Stream Reduced to A Trickle
The stream of asylum crossing the Quebec border has reduced to a trickle in September, with under 50 per day now arriving after numbers peaked in the several hundreds during July and August.
The government information campaign combined with the start of the school year, is believed to be behind the dramatic reduction in numbers. Parents, no matter what their background, are always reluctant to move their children during the school year. It will also support the argument that the majority of current asylum seekers are in fact economic queue jumpers, seeking a faster entry into Canada.
Government numbers show nearly 7,000 people crossed the Quebec border in July and early August, with 2,700 of them under 18.
Several temporary shelters were set up for newcomers, including one in Cornwall, Ontario, near the Quebec border. Others included Montreal’s Olympic Stadium, an old hospital and a school. A makeshift border camp was also set up by the Canadian army to act as an initial processing centre.
A federal-provincial taskforce was formed in response to the situation, including federal Immigration Minister Hussen, Quebec Immigration Minister Kathleen Weill and Ralph Goodale, federal Minister of Public Safety.
Safe Third Country Agreement
There have been several calls for Canada to suspend the Safe Third Country Agreement with the U.S., which says an asylum seeker must make their claim in the first country to which they arrive.

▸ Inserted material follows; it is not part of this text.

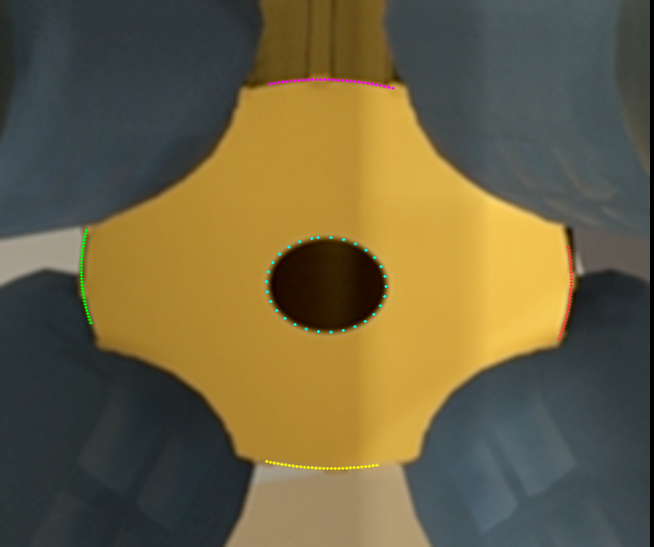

The agreement is the reason why those coming from the U.S. are electing to cross the border at remote locations, with the aim of getting arrested and entering the Canadian immigration system. Such individuals would otherwise not qualify to submit a claim as the Safe Third Country Agreement would prevent them from doing so.
However, with negotiations currently ongoing for the renegotiation of NAFTA, Canada will not want to do anything to harm its bargaining position with the USA.
Although the numbers show a marked increase, they are low when compared to the migrant crisis facing Europe. Italy received nearly 11,500 asylum seekers in July, down from more than 23,500 in June. Meanwhile, Germany has 250,000 asylum cases pending compared to 21,000 in Canada. Spain and its territories have received nearly 13,000 asylum seekers so far in 2017.